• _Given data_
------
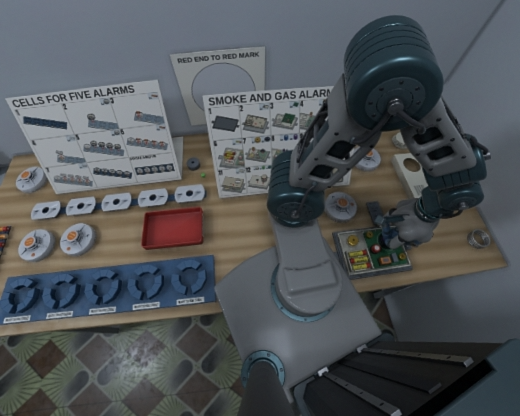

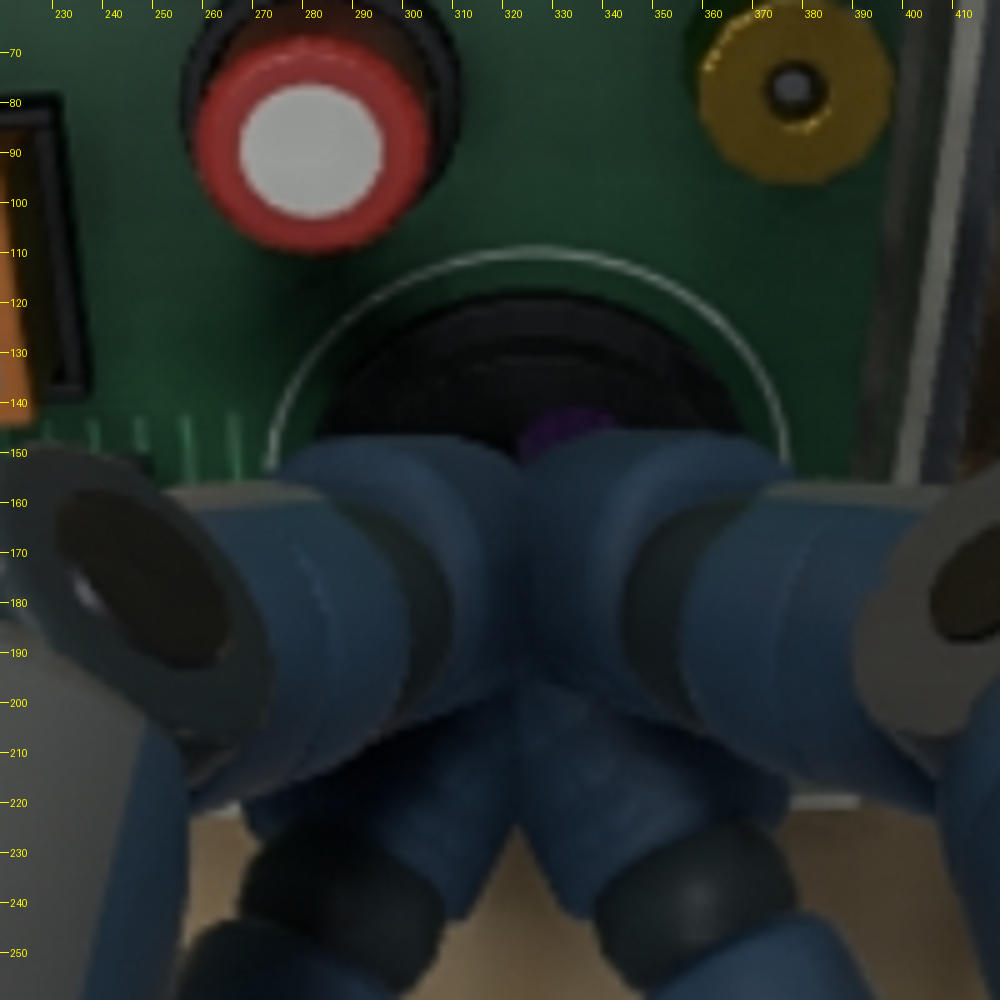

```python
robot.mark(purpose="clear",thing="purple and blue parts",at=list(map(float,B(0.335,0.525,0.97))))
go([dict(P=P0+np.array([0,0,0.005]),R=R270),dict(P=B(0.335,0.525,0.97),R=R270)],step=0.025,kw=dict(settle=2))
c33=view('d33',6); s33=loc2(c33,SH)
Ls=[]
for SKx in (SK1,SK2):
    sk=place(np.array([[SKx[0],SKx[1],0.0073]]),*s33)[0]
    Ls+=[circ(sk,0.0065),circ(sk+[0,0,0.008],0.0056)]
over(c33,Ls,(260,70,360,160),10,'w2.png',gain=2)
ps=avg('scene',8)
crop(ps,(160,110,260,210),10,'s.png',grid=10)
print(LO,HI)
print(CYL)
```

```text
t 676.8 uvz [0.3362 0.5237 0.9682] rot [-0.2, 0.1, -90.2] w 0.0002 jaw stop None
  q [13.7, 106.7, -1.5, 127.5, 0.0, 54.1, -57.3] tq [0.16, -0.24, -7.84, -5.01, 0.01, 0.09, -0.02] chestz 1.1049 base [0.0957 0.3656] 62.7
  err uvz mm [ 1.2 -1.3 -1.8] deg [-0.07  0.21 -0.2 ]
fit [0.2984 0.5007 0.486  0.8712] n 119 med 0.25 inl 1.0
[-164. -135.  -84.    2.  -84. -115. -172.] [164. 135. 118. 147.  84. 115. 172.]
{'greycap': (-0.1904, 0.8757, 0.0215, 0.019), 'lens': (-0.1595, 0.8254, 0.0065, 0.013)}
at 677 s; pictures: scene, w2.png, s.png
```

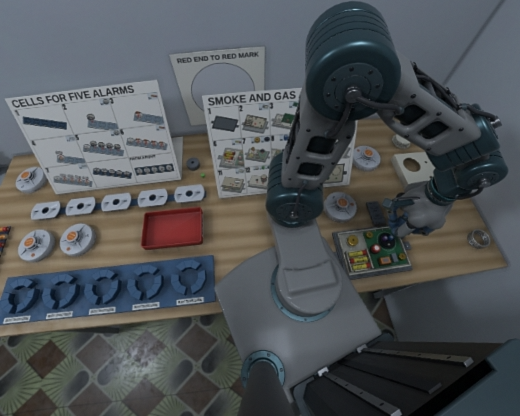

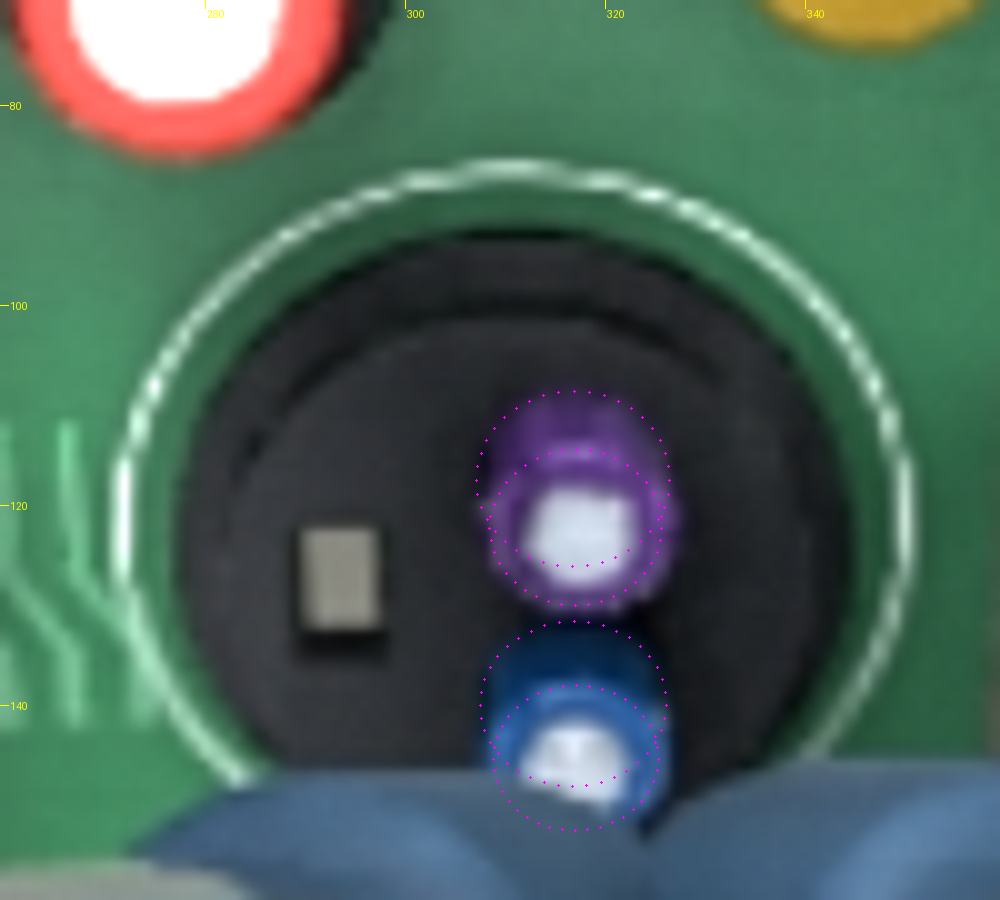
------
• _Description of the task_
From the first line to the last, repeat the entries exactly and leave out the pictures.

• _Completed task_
```python
robot.mark(purpose="clear",thing="purple and blue parts",at=list(map(float,B(0.335,0.525,0.97))))
go([dict(P=P0+np.array([0,0,0.005]),R=R270),dict(P=B(0.335,0.525,0.97),R=R270)],step=0.025,kw=dict(settle=2))
c33=view('d33',6); s33=loc2(c33,SH)
Ls=[]
for SKx in (SK1,SK2):
    sk=place(np.array([[SKx[0],SKx[1],0.0073]]),*s33)[0]
    Ls+=[circ(sk,0.0065),circ(sk+[0,0,0.008],0.0056)]
over(c33,Ls,(260,70,360,160),10,'w2.png',gain=2)
ps=avg('scene',8)
crop(ps,(160,110,260,210),10,'s.png',grid=10)
print(LO,HI)
print(CYL)
```

```text
t 676.8 uvz [0.3362 0.5237 0.9682] rot [-0.2, 0.1, -90.2] w 0.0002 jaw stop None
  q [13.7, 106.7, -1.5, 127.5, 0.0, 54.1, -57.3] tq [0.16, -0.24, -7.84, -5.01, 0.01, 0.09, -0.02] chestz 1.1049 base [0.0957 0.3656] 62.7
  err uvz mm [ 1.2 -1.3 -1.8] deg [-0.07  0.21 -0.2 ]
fit [0.2984 0.5007 0.486  0.8712] n 119 med 0.25 inl 1.0
[-164. -135.  -84.    2.  -84. -115. -172.] [164. 135. 118. 147.  84. 115. 172.]
{'greycap': (-0.1904, 0.8757, 0.0215, 0.019), 'lens': (-0.1595, 0.8254, 0.0065, 0.013)}
at 677 s; pictures: scene, w2.png, s.png
```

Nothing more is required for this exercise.